Only 5% of Rape Cases Brought to Court

Posted on 10 December 2010

Only 5% of rape cases brought to court

Leven Woon Zheng Yang

A mere five percent - or 119 out of 2,426 rape cases reported to the police between January and August this year - resulted in prosecutions, revealed Home Minister Hishammuddin Hussein yesterday.

In a written parliamentary reply to Seputeh MP Teresa Kok, Hishammuddin said that the highest number of cases were recorded in Selangor (456 cases) while the lowest number was recorded in Perlis (18).

Similarly, the prosecution rate for molest cases during the same period was also five percent, or 73 out of 1,441 cases.

The number of incest cases reported to the police during the same period stood at 289.

When contacted for comments, two women NGOs said that the low prosecution figure was not surprising because of a variety of reasons.

Penang-based Women's Centre for Change (WCC) executive director Loh Cheng Kooi said that said that the low prosecution rate is not exclusive to Malaysia and the numbers were similar throughout the world.

But more troubling is the low success rate of prosecution.

In Malaysia, Loh said that a WCC research on sexual assault cases tried in Penang between 2000 and 2004 showed that only four percent of those brought to court resulted in convictions.

“This means that if the accused pleads not guilty, they stand a 96 percent chance of being acquitted... In fact, 45 percent of cases that were brought to court were eventually thrown out halfway,” she said.

The research also showed nearly half the cases were dismissed because, among others, witnesses failed to turn up for trial (in 32 percent of cases) or that the prosecutors requested for an acquittal (28 percent), she said.

Authorities must buck up

Loh suggested that the authorities must come up with a better support system for sexual assault victims in order to improve the conviction rate so that it can act as a deterrent.
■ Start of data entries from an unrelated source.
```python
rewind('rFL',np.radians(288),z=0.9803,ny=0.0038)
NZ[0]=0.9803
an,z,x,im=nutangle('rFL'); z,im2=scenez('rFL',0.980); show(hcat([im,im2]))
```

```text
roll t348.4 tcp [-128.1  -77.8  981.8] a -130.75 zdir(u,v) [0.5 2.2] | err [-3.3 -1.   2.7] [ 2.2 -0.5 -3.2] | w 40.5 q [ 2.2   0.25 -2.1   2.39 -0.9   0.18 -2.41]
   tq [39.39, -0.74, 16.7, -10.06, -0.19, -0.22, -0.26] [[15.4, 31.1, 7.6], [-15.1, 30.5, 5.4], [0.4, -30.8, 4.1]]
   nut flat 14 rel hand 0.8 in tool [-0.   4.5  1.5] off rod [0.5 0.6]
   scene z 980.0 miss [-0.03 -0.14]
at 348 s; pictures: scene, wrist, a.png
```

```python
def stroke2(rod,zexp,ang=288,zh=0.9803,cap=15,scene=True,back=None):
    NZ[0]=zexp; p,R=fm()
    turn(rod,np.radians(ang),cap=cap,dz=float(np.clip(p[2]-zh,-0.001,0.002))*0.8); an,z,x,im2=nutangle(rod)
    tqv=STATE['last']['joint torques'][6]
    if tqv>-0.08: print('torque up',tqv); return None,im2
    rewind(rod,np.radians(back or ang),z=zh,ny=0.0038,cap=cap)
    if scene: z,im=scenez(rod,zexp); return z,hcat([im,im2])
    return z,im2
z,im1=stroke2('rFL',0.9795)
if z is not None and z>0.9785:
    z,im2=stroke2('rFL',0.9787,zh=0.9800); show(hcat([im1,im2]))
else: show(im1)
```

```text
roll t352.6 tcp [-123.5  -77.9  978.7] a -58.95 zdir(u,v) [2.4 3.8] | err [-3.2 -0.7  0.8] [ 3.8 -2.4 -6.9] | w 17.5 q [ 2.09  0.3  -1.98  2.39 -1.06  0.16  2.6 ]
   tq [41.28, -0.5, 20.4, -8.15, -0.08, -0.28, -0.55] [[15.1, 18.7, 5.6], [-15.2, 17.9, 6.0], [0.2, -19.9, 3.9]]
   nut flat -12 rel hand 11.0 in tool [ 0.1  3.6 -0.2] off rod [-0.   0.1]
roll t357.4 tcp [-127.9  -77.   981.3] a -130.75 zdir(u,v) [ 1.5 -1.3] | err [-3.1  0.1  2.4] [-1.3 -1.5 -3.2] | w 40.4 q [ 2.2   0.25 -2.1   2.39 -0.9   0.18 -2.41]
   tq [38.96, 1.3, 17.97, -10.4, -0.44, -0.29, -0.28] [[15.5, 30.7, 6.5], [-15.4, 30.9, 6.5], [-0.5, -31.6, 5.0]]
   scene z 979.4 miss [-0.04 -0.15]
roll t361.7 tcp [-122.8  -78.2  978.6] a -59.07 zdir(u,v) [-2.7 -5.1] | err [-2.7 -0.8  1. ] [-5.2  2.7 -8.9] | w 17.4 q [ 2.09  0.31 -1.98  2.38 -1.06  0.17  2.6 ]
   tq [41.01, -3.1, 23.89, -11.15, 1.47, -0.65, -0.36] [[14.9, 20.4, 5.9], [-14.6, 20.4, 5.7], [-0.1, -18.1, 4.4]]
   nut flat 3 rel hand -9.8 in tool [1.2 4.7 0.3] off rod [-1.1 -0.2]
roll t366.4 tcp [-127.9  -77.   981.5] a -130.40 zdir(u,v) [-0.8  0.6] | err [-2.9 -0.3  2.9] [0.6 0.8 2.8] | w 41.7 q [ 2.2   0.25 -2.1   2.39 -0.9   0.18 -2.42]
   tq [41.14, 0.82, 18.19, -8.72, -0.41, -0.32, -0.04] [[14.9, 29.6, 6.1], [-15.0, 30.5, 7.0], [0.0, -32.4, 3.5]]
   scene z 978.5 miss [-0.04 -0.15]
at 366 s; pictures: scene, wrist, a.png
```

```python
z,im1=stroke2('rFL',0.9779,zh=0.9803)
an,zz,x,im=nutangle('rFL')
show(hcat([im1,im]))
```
“It is clear that the way victims behave before and during the court cases can pose serious difficulties for both themselves and the prosecution.

“Family dynamics may result in the victim being pressured to give up the case. In cases where complainant is not the victim, the victim might be very reluctant or indeed a hostile witness,” she said.

She added that the police and the Attorney-General's Chambers must improve their evidence gathering procedures in order to make a convincing case.

“There is no point amending the sexual crime law if the low number of prosecutions and convictions continues to be the trend,” she said.

Women's Aid Organisation executive director Ivy Josiah opined that the authorities sometimes are unprofessional in handling sexual assault cases and at times act judgmental towards the victims.

“In some cases, the police tell the victim that they were foolish for consenting to invitations from people who turn out to be the assailants.

“This immediately cause the victims to feel that the authorities are not on their side,” she lamented.

Asked on sexual assault prevention, Josiah said that a high conviction rate will act as a good deterrent but education programmes were also necessary to teach men about the respect for women's rights.